29 Mayıs Eğitim Kurumları olarak eğitim hayatında güçlü bir şekilde yer almayı hedefleyen bizler istiyoruz ki bu güzel ülkemizi bizden sonra emin ve güvenilir ellere teslim edelim diyen Başkan Erbaş, bu eğitim yolculuğundaki en önemli faktörün öğretmeler olduğunu belirterek konuşmasını şöyle sürdürdü:

- Öğretmen saygın olduğunda öğretmenin anlattıkları da saygın ve değerli olur

"Sevgili Öğretmenlerimiz, eğitim yolculuğunda, şüphesiz en önemli paydaş sizlersiniz. Sizlerin örnek oluşu, gençlerimize, çocuklarımıza sevgiyle, şefkat ve sabırla yaklaşımınız, ardından saygıyı doğuracaktır. Öğretmen saygın olduğunda öğretmenin anlattıkları da saygın ve değerli olur. Günümüzde değerlerin yaşatılması, kimlikleştirilmesi için yapacağınız tüm çabalar, projeler, destekler, hem bu dünyada karşılık bulacak hem de ahirette karşınıza sevap olarak Rabbimiz tarafından ikram edilecektir. Bu düşüncelerimizi duaya dönüştürerek Rabbimizden yardım isteyelim.”

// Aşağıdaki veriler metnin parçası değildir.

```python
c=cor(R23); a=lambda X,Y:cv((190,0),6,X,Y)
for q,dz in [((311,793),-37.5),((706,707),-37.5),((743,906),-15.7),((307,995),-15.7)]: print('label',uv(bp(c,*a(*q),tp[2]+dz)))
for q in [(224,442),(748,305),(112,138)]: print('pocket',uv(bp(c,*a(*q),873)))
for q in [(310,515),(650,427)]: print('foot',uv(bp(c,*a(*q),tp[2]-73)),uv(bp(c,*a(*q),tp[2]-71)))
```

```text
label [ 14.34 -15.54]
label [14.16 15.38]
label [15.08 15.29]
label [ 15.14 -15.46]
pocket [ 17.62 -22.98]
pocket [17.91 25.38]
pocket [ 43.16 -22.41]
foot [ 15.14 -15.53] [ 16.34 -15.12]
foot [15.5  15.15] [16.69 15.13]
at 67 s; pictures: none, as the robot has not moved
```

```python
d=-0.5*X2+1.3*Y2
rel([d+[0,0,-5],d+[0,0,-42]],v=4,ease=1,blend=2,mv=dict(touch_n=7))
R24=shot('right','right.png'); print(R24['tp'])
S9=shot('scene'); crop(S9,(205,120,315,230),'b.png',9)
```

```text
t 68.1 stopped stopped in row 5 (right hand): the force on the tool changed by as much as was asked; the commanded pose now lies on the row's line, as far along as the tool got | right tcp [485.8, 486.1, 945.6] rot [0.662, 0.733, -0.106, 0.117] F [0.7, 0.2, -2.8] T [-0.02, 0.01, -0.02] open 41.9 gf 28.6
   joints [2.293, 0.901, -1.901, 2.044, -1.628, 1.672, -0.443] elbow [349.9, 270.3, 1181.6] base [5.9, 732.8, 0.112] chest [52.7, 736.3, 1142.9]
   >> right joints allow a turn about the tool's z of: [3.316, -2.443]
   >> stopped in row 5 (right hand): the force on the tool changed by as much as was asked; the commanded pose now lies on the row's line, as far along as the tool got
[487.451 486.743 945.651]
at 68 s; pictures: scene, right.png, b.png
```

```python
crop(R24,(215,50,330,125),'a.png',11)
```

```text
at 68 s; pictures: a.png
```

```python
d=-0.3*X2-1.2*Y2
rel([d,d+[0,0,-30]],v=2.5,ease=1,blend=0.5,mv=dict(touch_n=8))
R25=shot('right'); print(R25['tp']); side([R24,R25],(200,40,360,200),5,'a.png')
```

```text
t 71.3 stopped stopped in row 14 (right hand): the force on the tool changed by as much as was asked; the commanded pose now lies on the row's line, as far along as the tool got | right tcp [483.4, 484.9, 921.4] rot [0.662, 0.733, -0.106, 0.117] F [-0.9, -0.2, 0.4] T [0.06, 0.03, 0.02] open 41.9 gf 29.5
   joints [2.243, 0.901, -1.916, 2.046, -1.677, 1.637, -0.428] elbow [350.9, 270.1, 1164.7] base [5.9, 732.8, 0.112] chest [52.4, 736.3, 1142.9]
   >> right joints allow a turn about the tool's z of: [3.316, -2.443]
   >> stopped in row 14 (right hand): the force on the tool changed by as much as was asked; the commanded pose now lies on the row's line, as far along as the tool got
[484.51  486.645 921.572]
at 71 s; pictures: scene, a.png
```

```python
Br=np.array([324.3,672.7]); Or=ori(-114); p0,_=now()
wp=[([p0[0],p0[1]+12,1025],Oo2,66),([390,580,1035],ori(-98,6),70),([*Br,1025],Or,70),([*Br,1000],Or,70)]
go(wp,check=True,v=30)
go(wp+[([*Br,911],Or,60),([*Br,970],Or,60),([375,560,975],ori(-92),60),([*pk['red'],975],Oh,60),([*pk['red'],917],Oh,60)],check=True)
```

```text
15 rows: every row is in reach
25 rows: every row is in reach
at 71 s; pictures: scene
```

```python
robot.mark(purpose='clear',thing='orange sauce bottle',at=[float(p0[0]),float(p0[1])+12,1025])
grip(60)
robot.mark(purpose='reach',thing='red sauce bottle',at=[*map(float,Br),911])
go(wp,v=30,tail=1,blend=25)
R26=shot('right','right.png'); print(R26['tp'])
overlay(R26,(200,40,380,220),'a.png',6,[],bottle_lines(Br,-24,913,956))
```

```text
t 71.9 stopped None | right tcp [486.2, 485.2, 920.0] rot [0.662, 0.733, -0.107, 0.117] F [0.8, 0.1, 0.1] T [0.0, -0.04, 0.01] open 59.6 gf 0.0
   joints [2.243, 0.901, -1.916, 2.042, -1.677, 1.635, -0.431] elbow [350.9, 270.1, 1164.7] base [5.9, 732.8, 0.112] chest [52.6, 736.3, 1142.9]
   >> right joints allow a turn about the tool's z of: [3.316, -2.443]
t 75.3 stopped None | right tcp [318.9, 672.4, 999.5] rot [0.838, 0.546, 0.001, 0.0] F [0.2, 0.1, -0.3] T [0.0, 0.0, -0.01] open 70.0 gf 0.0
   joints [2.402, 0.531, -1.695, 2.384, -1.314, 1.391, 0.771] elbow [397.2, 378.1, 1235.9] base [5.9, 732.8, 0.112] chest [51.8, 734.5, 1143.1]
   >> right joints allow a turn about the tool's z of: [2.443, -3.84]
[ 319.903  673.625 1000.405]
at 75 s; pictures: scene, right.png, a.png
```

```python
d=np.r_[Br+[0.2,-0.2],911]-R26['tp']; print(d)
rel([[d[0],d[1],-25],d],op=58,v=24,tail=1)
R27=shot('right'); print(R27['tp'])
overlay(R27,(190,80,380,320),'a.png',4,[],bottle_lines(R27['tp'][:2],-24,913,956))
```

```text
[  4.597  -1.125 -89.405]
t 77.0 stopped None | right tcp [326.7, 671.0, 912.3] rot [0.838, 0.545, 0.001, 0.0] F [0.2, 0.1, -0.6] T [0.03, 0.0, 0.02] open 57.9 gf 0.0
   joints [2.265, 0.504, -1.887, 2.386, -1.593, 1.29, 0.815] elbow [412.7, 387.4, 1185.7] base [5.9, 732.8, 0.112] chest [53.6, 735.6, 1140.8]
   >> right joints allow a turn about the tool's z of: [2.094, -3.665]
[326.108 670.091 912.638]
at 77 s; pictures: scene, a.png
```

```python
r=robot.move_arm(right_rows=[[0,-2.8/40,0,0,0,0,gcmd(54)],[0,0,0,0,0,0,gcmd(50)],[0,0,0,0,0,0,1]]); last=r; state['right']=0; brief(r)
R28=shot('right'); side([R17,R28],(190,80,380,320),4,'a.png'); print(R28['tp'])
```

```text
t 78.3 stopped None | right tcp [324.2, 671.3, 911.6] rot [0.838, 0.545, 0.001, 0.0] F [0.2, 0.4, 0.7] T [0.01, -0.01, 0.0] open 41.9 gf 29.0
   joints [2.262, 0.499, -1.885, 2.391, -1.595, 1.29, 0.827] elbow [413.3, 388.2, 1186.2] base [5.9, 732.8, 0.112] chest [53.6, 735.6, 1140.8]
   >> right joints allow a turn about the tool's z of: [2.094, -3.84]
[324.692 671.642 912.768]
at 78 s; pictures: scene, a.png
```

- Daha fazla hizmet üretmek istiyoruz

İzmir Bornova Kolejinin 1994’ten beri Türkiye Diyanet Vakfının bayrağını eğitim alanında başarıyla dalgalandırdığını vurgulayan Başkan Erbaş, “Bornova Koleji üzerinden kazandığımız deneyim ile daha çok okul açarak bu alanda daha fazla hizmet üretmek istiyoruz. Bu yıl Ankara’da Ferda Kolejinin ekibimize dâhil ettik. Her iki kurumumuz da çok tecrübeli, güçlü öğretmen ve yönetici kadrosuna sahipler. Bu güçlü kadrolarımızı Türkiye Diyanet Vakfımızın misyonu olan, "Yeryüzünde iyiliğin hâkim olması için çaba sarf etmek ve çaba sarf edenlere de her türlü desteği ve katkıyı sağlamak" anlayışıyla bütünleştirmek istiyoruz." değerlendirmesinde bulundu.

Kur’an’daki iyilik kavramına işaret eden Başkan Erbaş konuşmasını şöyle tamamladı:

"Diyanet İşleri Başkanlığı ve Türkiye Diyanet Vakfı olarak en büyük gayemiz, sizler gibi değerli hocalarımızla birlikte misyonumuz ve değerlerimiz ışığında yola çıkarak, eğitim sistem ve modelimizi yapılandırdıktan sonra Türkiye’de daha birçok yerde aynı modelde okullar açarak insanımıza hizmet etmektir. Bu vesileyle, bu kutlu gayeye gönül veren tüm kardeşlerimize, öğretmenlerimize, yöneticilerimize, tüm çalışanlarımıza ve mensuplarımıza sonsuz teşekkür ediyorum."